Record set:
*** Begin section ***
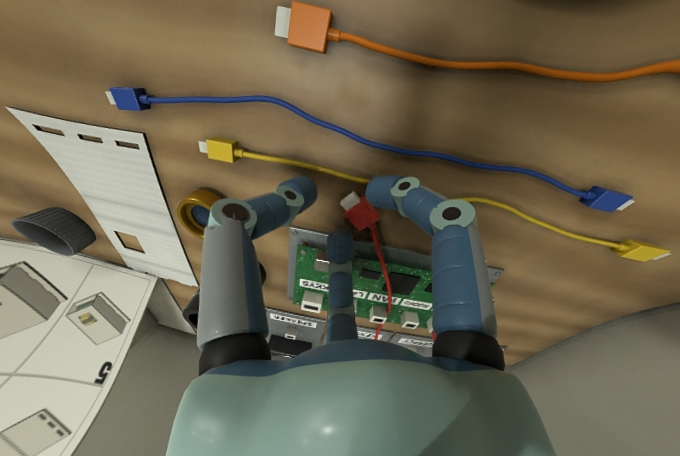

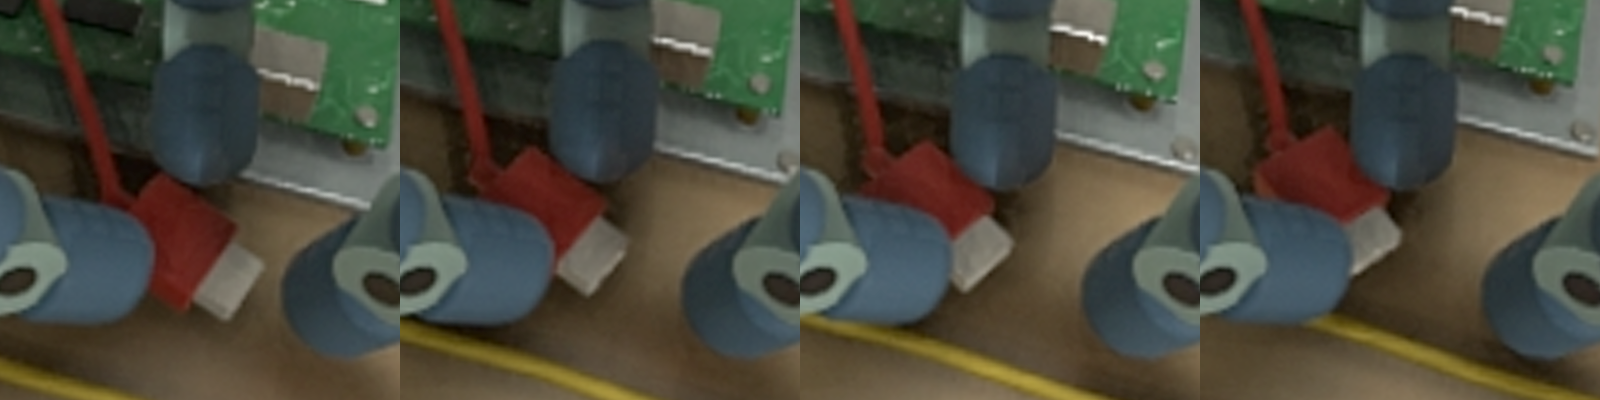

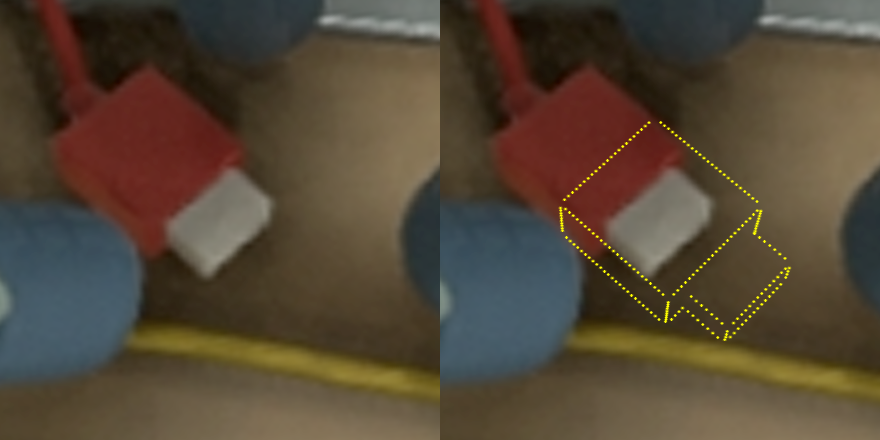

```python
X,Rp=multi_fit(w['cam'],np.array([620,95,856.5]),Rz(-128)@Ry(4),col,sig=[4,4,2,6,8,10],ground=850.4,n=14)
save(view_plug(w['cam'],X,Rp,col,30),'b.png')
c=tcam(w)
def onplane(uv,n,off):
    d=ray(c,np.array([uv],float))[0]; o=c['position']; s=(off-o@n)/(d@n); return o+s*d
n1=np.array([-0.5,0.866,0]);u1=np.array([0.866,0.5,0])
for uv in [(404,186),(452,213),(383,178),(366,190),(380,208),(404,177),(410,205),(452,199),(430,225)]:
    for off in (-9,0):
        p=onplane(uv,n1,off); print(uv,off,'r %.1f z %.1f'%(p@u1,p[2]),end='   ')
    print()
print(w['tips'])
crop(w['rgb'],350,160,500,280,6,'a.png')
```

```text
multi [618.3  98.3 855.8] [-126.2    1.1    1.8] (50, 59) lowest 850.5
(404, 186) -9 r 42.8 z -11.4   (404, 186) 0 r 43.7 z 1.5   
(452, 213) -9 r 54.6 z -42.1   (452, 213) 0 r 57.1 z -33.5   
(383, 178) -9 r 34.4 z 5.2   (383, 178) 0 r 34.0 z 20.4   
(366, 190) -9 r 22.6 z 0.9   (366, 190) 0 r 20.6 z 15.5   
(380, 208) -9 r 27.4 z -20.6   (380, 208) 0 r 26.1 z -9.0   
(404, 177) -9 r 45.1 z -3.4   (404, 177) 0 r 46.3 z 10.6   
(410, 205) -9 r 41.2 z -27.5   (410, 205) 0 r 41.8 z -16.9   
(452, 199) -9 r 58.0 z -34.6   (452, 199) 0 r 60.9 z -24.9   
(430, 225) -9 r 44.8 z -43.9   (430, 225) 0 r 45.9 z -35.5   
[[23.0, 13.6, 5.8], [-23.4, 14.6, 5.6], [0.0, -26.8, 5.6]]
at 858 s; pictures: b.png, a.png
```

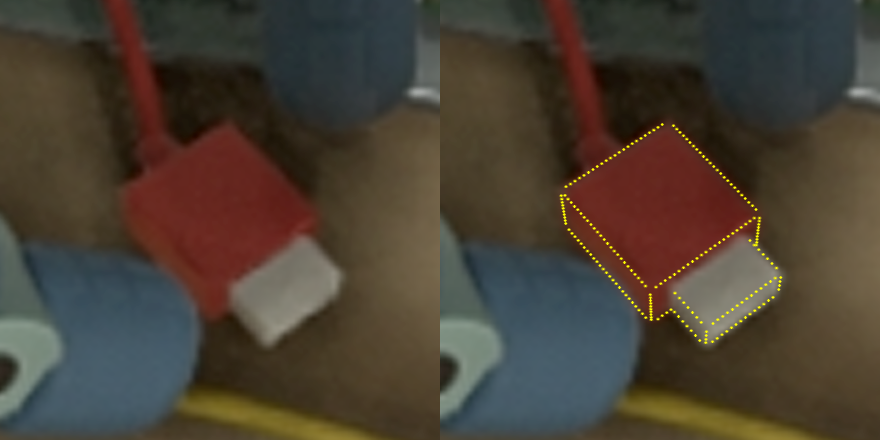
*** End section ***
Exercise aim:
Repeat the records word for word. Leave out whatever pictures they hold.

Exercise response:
```python
X,Rp=multi_fit(w['cam'],np.array([620,95,856.5]),Rz(-128)@Ry(4),col,sig=[4,4,2,6,8,10],ground=850.4,n=14)
save(view_plug(w['cam'],X,Rp,col,30),'b.png')
c=tcam(w)
def onplane(uv,n,off):
    d=ray(c,np.array([uv],float))[0]; o=c['position']; s=(off-o@n)/(d@n); return o+s*d
n1=np.array([-0.5,0.866,0]);u1=np.array([0.866,0.5,0])
for uv in [(404,186),(452,213),(383,178),(366,190),(380,208),(404,177),(410,205),(452,199),(430,225)]:
    for off in (-9,0):
        p=onplane(uv,n1,off); print(uv,off,'r %.1f z %.1f'%(p@u1,p[2]),end='   ')
    print()
print(w['tips'])
crop(w['rgb'],350,160,500,280,6,'a.png')
```

```text
multi [618.3  98.3 855.8] [-126.2    1.1    1.8] (50, 59) lowest 850.5
(404, 186) -9 r 42.8 z -11.4   (404, 186) 0 r 43.7 z 1.5   
(452, 213) -9 r 54.6 z -42.1   (452, 213) 0 r 57.1 z -33.5   
(383, 178) -9 r 34.4 z 5.2   (383, 178) 0 r 34.0 z 20.4   
(366, 190) -9 r 22.6 z 0.9   (366, 190) 0 r 20.6 z 15.5   
(380, 208) -9 r 27.4 z -20.6   (380, 208) 0 r 26.1 z -9.0   
(404, 177) -9 r 45.1 z -3.4   (404, 177) 0 r 46.3 z 10.6   
(410, 205) -9 r 41.2 z -27.5   (410, 205) 0 r 41.8 z -16.9   
(452, 199) -9 r 58.0 z -34.6   (452, 199) 0 r 60.9 z -24.9   
(430, 225) -9 r 44.8 z -43.9   (430, 225) 0 r 45.9 z -35.5   
[[23.0, 13.6, 5.8], [-23.4, 14.6, 5.6], [0.0, -26.8, 5.6]]
at 858 s; pictures: b.png, a.png
```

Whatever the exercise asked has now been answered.